I am a woman with two problems …

Darcysfirstworldproblems

This spring has been a busy time for crafting first impressions and I have had to overcome a significant hurdle to my ability to do so with elegance, expediency and efficiency.

First, I was transferred to a new office at the beginning of May. In my last office I set a high bar. As testament to my success one particularly astute colleague took to referring to me as an elegant bag lady. Amazing how some people just get me right away.

Being keenly aware of how important is to maintain my fashionista momentum, I spent the long weekend before my first day going through the closet and pulling together outfits.

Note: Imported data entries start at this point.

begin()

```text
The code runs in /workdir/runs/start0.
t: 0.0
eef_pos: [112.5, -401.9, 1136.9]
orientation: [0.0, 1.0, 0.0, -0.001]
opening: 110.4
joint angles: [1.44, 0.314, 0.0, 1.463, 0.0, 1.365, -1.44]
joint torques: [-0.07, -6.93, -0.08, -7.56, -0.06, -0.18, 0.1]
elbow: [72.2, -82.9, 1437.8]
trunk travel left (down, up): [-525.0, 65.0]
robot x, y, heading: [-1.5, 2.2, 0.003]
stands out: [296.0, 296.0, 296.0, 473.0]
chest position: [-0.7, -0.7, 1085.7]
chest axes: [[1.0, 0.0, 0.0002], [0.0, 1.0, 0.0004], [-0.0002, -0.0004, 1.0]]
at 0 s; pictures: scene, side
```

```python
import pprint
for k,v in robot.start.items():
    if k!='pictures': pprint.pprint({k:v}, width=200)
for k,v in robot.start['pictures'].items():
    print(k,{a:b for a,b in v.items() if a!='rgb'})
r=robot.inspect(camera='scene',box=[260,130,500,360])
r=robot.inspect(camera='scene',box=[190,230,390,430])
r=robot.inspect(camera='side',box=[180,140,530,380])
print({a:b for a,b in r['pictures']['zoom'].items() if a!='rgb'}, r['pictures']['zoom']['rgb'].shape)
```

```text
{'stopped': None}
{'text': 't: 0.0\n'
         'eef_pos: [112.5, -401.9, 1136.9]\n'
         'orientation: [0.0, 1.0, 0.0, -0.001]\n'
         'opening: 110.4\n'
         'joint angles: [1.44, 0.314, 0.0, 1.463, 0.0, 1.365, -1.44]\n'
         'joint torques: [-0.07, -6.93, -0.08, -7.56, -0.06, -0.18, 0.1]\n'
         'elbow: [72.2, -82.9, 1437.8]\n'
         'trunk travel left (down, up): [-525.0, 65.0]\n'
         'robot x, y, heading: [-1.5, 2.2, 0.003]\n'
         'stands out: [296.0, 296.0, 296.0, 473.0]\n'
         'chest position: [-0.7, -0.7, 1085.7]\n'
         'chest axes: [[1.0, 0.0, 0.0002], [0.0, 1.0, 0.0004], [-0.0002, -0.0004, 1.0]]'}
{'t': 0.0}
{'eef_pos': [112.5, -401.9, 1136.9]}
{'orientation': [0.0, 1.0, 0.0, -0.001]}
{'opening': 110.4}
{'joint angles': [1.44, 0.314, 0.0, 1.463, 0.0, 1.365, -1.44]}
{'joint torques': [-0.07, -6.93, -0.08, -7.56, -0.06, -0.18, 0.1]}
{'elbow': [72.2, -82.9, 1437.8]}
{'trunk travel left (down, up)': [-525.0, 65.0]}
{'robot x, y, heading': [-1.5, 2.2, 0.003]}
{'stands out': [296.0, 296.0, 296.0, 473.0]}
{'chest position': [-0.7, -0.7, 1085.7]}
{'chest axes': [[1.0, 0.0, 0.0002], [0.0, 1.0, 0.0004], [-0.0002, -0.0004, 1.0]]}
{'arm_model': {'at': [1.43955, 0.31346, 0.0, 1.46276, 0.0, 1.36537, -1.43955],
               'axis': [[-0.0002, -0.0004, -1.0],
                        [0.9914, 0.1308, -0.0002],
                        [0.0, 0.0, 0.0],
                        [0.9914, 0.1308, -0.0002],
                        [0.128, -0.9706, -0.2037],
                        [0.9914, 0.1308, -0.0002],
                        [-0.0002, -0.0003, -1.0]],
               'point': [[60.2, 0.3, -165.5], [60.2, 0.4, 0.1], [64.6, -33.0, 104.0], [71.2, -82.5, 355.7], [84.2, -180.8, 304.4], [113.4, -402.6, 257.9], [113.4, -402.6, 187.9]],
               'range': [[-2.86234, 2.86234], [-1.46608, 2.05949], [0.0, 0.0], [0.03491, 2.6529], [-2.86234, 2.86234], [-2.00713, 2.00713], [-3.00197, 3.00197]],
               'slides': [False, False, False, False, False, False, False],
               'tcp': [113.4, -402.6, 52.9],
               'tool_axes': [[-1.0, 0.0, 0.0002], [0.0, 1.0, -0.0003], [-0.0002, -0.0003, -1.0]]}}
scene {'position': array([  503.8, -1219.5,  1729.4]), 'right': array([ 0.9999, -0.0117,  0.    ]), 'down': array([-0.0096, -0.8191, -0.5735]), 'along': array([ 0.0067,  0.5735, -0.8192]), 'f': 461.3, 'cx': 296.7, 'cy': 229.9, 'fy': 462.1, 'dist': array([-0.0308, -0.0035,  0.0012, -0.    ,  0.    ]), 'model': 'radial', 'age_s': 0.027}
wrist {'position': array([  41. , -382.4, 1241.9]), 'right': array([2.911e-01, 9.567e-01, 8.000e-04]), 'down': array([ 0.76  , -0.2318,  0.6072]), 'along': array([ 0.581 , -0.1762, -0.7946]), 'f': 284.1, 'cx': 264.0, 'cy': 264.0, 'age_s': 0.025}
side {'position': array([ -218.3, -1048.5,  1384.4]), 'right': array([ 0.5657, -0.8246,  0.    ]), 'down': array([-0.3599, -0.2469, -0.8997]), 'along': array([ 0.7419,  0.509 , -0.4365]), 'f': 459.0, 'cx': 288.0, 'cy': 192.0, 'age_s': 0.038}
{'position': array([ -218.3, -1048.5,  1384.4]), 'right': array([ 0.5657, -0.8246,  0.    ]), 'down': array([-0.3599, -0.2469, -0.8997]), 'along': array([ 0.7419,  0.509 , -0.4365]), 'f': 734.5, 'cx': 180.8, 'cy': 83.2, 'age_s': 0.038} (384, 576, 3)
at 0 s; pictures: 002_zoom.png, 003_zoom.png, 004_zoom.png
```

  • Skirt-top-cardi-mules-necklace
  • Dress-cardi-kitten heels-earrings
  • Slacks-blouse-cardi-pumps-earrings…

Skirt-top-cardi-mules-necklace Dress-cardi-kitten heels-earrings Slacks-blouse-cardi-pumps-earrings

It was a fabulous way to spend a spring afternoon. I got 8 unique and fashionable outfits put together – then I had to stop.

Second, Alberta called an election. To show solidarity with my political party of choice I laboured to put together a string of stunning orange outfits. I had a lot to work with because, well, because I just have a lot of clothes to work with:

  • 6 orange dresses
  • 5 five orange tops and summer sweaters
  • 4 orange cardigans
  • 3 pairs of orange shoes
  • 2 orange skirts
  • and 1 orange scarf

orange wave

I started putting them together with accessories in affiliated colours. I didn’t even get past the dresses before I had to halt political panolpoly progress.

Why stop you ask? I was enjoying myself. I was getting organized. I was expressing my feelings and using my creative skills. Why stop? Because I had no place to hang my outfits. I literally RAN OUT OF ROOM to pull myself together. It was terribly sad.

This is a recurring theme in my life. Just when I hit my stride and feel able to express myself as a creative human being, the limits and parameters imposed on me by chance and circumstance appear. My closet was clearly designed by a person who envisioned nothing more than hanging 6 of the same white permanent press shirts and 6 pairs of pants in shades of charcoal.

Currently my clothes are packed together in a closets with no air, no freedom to move on the rod and no where to meet their true match. Every morning I face the daunting task of pulling together an outfit in a rush and sans caffeine.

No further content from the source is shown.